Lawfare : dernières nouvelles du front USA / Chine

Accueil 5 Article 5 Guerre économique 5 Lawfare : dernières nouvelles du front USA / Chine

Par Olivier de Maison Rouge (Avocat associé CESIS– Docteur en droit; Directeur du MBA Stratégie et intelligence juridique à l’Ecole de Guerre Economique (EGE). Auteur de « Gagner la guerre économique », VA Editions, 2022 et « Les cyberrisques », LexisNexis, 2024

Les États-Unis et la Chine ne s’affrontent plus seulement par les droits de douane ou les discours politiques, mais surtout par le droit lui‑même : lois à portée mondiale, sanctions économiques, règles d’exportation de technologies sensibles, contrôle des normes techniques qui s’imposent ensuite à toute la planète. Les États‑Unis utilisent un arsenal juridique extraterritorial ancien, bien identifié, mais de plus en plus étendu : lois sur les embargos (comme Helms‑Burton contre Cuba) et régimes de sanctions gérés par l’administration du Trésor (FATCA), qui permettent de viser des entreprises étrangères dès qu’il existe un lien, même faible, avec le territoire américain, la monnaie dollar ou une « U.S. person » (citoyen, résident ou société américaine).

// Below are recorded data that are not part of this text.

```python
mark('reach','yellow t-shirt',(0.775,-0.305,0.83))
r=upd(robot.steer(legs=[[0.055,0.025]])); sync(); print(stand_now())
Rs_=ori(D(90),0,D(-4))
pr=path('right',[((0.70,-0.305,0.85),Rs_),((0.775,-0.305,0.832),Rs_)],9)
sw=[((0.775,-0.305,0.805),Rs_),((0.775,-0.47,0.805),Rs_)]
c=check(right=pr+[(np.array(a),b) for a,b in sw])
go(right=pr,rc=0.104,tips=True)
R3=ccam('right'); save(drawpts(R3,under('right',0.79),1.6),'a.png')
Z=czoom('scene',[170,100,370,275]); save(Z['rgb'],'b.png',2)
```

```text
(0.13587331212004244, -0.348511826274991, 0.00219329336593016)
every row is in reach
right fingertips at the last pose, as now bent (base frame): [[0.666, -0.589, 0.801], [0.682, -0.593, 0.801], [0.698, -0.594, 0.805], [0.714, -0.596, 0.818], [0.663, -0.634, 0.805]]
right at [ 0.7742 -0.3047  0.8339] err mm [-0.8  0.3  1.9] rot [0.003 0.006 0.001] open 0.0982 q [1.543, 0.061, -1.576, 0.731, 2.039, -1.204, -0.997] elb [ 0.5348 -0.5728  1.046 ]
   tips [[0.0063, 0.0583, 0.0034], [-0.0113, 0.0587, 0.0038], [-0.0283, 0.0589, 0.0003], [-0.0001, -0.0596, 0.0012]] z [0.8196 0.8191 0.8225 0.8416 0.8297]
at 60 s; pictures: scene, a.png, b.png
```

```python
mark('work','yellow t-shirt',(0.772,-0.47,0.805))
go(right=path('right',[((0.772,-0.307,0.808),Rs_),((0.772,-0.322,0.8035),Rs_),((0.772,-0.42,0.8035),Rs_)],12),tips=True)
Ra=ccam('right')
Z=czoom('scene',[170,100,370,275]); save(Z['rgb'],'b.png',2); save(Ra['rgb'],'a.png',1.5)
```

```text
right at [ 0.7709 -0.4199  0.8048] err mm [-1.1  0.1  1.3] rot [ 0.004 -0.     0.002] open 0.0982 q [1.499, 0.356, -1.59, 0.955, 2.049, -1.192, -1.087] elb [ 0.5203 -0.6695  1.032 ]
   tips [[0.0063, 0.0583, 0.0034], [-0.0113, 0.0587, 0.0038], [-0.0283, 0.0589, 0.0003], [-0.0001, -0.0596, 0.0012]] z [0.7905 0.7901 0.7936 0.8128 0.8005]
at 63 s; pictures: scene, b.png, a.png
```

Concrètement, une banque européenne ou asiatique qui règle une opération en dollars via une banque correspondante aux États‑Unis peut être poursuivie par l’OFAC, l’office américain chargé des sanctions, pour avoir « causé » la violation d’un embargo, même si l’opération a eu lieu hors des États‑Unis et entre acteurs non américains. De même, les règles américaines sur les exportations de biens stratégiques (électronique, défense, double usage, logiciels d’IA avancés) continuent à s’appliquer à un produit d’origine américaine revendu entre deux pays tiers, ou à un modèle d’intelligence artificielle développé par une société américaine mais utilisé à l’étranger (ITAR) : les autorités peuvent interdire l’accès de certains modèles d’IA à des ressortissants étrangers ou à des entités suspectées de liens avec la Chine, au nom de la sécurité nationale.Ce recours systématique au droit comme instrument de puissance est souvent qualifié de « lawfare » : il s’agit d’utiliser des lois, sanctions et procédures pour affaiblir des concurrents, contrôler des flux financiers et technologiques, ou forcer des entreprises étrangères à se conformer aux priorités stratégiques américaines, sous la menace de lourdes amendes, de retraits de licences ou d’exclusion du marché américain.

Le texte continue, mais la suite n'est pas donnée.